A review of Dan Bader's Python tricks book:
Discover Python’s Best Practices with Simple Examples and Start Writing Beautiful & Pythonic Code
Take your Python to the next level
I found out about this book through Dan's Python Tricks I get via email / Twitter. The book defines:
Python Trick: A short Python code snippet meant as a teaching tool. A Python Trick either teaches an aspect of Python with a simple illustration, or serves as a motivating example to dig deeper and develop an intuitive understanding.
I really enjoyed reading Dan's book. He explains important Python aspects with clear examples (using two twin cats to explain "is" vs "==" for example). It is not just code samples, it discusses relevant implementation details comprehensibly.
Since this talk by Raymond Hettinger I am more conscious about writing Pythonic code. This book cares too. Most tricks show the "one-- and preferably only one --obvious way to do it" (import this), for example how to merge dicts, or for dict access use try/except (EAFP style) but prefer dict.get() as being even more precise. The beginner gets into Pythonic mode, the expert might still pick up new stuff. Another good book in this context is Effective Python: 59 Specific Ways to Write Better Python.

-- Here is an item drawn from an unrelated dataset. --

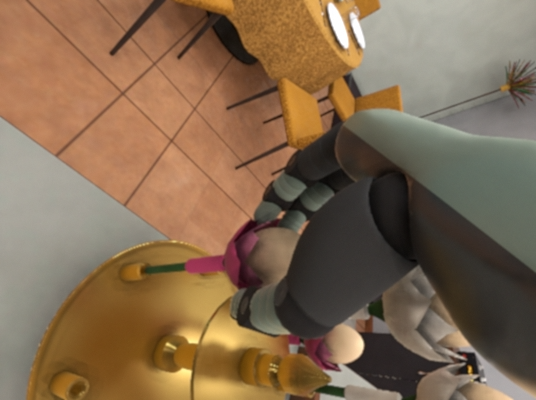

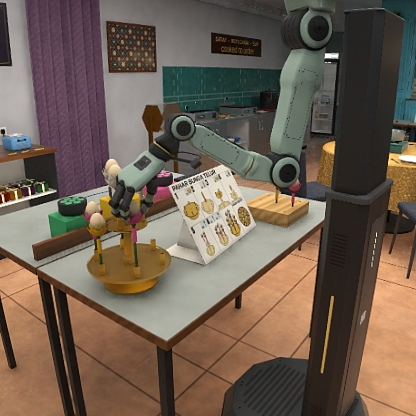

Few things I learned (refreshed)
Language features section: the "is" vs "==" I mentioned, dictionary internals, deep vs shallow copy. The article on 4 ways of string formatting is awesome. I like Dan’s Python String Formatting Rule of Thumb:
If your format strings are user-supplied, use Template Strings to avoid security issues. Otherwise, use Literal String Interpolation if you’re on Python 3.6+, and "New Style" String Formatting if you’re not.
Cleaner Python section (my favorite part of the book): use your own exceptions (which we used here), ABC's (we used here), the key func of sorted() (we used here), which is shown with both lambda and operator.getitem syntax, refactoring an ugly switch statement.
Pythonic syntactic sugar section: * and ** (splat) function arg unpacking (very Pythonic), various (stdlib) ways to merge dicts.
Now is better than never (import this)
And more so because you can still get it for a lower early-access price, eventually the final version of the book will cost more.
Keep in mind this is a work in progress. I did find the initial version of 60 pages a bit short, but recently I got an update of 25+ pages so the final version will be longer.
What really matters though is that this book makes you write better Python code! The book is actually responsible for recent new good py habits I picked up, for example: using custom exceptions and ABC's (I found Dan's blog searching for abstract classes). These new learnings alone are worth the price.
Thanks Dan for sharing your great work.